In this theme, we also seek to encourage artists and researchers to explore the ways in which the 'virtual' presences and experiences of folklore, religious beliefs, magical rituals and science and media-fiction interact with and counteract the lived experiences of the 'real'. Scholarly presentations, art works and research in the areas of virtual, mixed and augmented reality, not restricted to the technological platforms and equipment that enable such experiences, are especially encouraged.
The 'borderless world' and the 'global village' are different imaginaries of a world seemingly transformed by the speed and efficiency of information, communication and experiential technologies - of a world where the political borders of nation states were considered to be either irrelevant or difficult to sustain.
The age that announced the 'borderless world' is, however, ironically also the one that has displayed the greatest anxiety about this breakdown and invested the largest amount of resources and time in the increasing surveillance and control of these borders.

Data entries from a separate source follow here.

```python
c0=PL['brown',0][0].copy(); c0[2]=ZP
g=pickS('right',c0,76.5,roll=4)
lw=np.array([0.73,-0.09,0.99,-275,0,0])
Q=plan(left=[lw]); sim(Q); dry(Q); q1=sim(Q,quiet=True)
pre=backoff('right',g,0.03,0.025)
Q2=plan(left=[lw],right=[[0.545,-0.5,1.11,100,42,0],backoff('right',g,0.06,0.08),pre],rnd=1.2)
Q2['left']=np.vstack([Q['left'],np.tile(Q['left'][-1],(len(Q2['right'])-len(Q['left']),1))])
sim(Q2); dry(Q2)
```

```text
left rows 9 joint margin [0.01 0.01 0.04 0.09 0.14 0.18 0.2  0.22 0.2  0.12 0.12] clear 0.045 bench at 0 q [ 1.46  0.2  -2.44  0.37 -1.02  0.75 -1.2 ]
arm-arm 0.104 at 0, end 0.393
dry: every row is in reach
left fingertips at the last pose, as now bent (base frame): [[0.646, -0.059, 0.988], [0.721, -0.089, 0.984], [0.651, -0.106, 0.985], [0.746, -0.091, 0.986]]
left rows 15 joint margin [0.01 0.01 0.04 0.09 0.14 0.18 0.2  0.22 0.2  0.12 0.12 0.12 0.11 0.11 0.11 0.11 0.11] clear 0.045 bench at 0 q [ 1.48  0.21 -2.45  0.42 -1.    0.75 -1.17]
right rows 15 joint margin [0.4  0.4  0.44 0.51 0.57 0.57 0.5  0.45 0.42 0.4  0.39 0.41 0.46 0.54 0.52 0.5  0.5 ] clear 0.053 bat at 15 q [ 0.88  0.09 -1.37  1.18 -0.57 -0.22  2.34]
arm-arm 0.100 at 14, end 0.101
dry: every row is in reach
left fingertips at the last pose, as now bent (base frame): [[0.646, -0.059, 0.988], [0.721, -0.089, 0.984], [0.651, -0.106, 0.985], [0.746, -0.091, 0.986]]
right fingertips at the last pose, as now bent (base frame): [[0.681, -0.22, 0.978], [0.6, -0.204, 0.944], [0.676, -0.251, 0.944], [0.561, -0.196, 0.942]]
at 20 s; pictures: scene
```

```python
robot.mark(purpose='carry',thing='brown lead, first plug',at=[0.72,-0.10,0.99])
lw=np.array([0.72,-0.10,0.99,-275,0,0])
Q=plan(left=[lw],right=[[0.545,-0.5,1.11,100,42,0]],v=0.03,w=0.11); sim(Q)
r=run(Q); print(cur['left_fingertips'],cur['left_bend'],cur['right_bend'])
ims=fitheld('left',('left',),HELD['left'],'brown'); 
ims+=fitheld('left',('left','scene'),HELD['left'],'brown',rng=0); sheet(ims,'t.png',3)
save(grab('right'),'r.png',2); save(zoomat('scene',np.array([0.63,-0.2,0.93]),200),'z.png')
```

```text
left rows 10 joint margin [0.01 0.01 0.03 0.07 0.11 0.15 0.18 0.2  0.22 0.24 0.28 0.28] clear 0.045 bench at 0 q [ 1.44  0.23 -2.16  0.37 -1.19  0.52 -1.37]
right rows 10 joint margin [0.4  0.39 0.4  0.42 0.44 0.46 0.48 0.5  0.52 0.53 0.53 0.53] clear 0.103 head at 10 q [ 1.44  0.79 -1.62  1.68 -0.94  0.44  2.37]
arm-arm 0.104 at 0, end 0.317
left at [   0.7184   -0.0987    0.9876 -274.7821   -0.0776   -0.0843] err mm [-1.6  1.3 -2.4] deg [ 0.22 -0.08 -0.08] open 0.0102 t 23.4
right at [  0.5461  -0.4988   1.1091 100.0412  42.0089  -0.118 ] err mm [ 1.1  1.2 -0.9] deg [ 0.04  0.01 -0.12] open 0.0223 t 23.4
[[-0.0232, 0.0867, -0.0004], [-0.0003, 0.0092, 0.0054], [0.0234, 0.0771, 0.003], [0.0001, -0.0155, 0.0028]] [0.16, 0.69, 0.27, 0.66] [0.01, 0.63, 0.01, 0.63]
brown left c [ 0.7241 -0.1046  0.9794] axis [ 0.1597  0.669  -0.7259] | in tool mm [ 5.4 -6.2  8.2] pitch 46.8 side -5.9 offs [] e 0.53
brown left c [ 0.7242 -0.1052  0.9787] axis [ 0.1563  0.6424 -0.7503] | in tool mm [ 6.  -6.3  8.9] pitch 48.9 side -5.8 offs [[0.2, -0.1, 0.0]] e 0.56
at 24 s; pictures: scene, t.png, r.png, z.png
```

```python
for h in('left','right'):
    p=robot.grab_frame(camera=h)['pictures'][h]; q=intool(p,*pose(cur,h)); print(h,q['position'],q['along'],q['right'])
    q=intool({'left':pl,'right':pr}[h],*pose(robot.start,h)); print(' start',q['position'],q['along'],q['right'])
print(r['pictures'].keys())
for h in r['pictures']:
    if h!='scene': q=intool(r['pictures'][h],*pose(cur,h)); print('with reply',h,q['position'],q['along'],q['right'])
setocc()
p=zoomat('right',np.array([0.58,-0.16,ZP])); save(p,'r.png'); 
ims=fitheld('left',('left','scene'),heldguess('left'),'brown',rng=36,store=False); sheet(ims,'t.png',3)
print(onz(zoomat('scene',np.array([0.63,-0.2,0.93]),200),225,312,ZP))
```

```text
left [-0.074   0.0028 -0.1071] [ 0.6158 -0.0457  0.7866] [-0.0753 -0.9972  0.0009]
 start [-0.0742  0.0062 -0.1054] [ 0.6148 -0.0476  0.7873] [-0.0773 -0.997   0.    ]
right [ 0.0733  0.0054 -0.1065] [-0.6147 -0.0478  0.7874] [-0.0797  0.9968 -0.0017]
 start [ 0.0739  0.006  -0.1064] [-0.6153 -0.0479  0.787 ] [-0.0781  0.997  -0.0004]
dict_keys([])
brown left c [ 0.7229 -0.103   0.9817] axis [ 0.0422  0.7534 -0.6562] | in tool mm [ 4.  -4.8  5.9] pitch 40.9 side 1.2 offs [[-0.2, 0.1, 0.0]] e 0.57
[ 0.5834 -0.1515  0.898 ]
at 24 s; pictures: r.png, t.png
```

While these borders historically have been permeable to certain kinds of economic, socio-cultural, political and military transactions (i.e., trade, cultural objects and experiences, religious missions, etc.), the development of technologies that facilitated greater communication and transportation across them has only increased the anxiety to control these transactions. The contestation over these borders and of the transmissions across them continues to be a struggle as much determined by technological developments as it is by the politics, cultures and socio-economic systems that mediate within and between these borders. The question of how one negotiates technological developments that simultaneously contribute to the increasing opening and ossification of borders is of utmost significance and in this theme, we invite artistic and scholarly work that engages this question.
We seek to showcase research and creative interventions that deal with the strategic and tactical possibilities of networking, communication and experiential technologies in ways that enable the emergence of different conceptions of borders, nation-states and of the infectious transmissions that problematize these demarcations.